With an undertone of criticism aimed at federal policy makers who have flat-lined NIH funding after several years of doubling growth, Zerhouni checked off a list of ailments, sketched some belt-tightening options, and called on the research community to “do a better job in demonstrating our value to society.”
Scale and Causes of the Budget Troubles
In his article, Zerhouni pointed to several factors causing the difficulty in obtaining funding, including an increasing number of applicants, US inflation, and unexpected stagnancy in the overall American economy after several years of growth.
Zerhouni noted that the annual number of applicants for new and competing grants has nearly doubled to around 46,000 in 2006 from 24,000 in 1998. There are also more scientists applying for grants, he said.

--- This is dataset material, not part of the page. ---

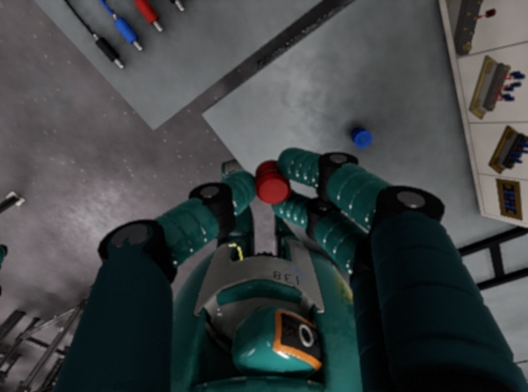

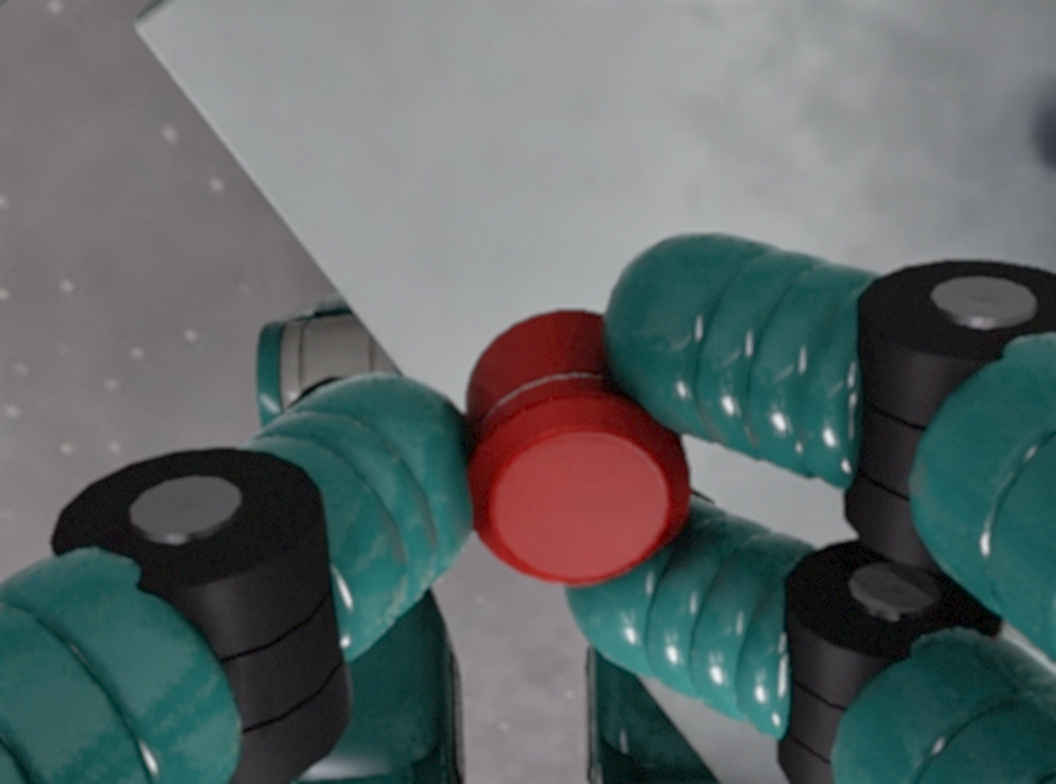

In 1998, about 19,000 scientists applied for competing awards, and the NIH forecasts that number to rise to 36,000 in 2007.
Zerhouni described the outcome as a supply-and-demand “paradox” that makes it more difficult to get NIH funding now than it was before the budget-doubling initiative kicked off in 1997.
Roadmap Not to Blame
Disputing what he characterized as suggestions that the NIH Roadmap for Medical Research is “a major cause of reduced success rates,” Zerhouni said the Roadmap, which funds emerging research initiatives in systems biology and other areas, represents only 1.2 percent of the NIH budget for FY 2006.
Zerhouni described the Roadmap as a necessary response to “an era of rapid convergence” and “emerging opportunities” in the sciences, and said it allows NIH to “incubate new ideas."
That does not mean that the Roadmap program will continue with as much trail-blazing zeal, however. “Given the current environment,” Zerhouni explained, “Roadmap budgets are also reduced, and no new initiative within the Roadmap can be undertaken unless it fits within the budget agreed to by all the institute and center directors.”
For the time being, Zerhouni said, spots at the Roadmap trough will be shoulder-to-shoulder and admittance will be sequential, meaning new initiatives may begin only when another concludes.
Measures in Effect
Zerhouni said NIH has implemented several strategies to “encourage” scientists during this period of flat budgets, including “various mechanisms" to ensure that success rates do not continue to drop disproportionately for new investigators.
Admitting the political nature of government-funded research initiatives, Zerhouni also suggested that promoting the positive results of NIH-funded programs could have a beneficial impact on future budgets.
“Congress continually asks me to demonstrate the benefits of the NIH doubling to the American people,” he said. “We all need to do a better job in demonstrating our value to society.”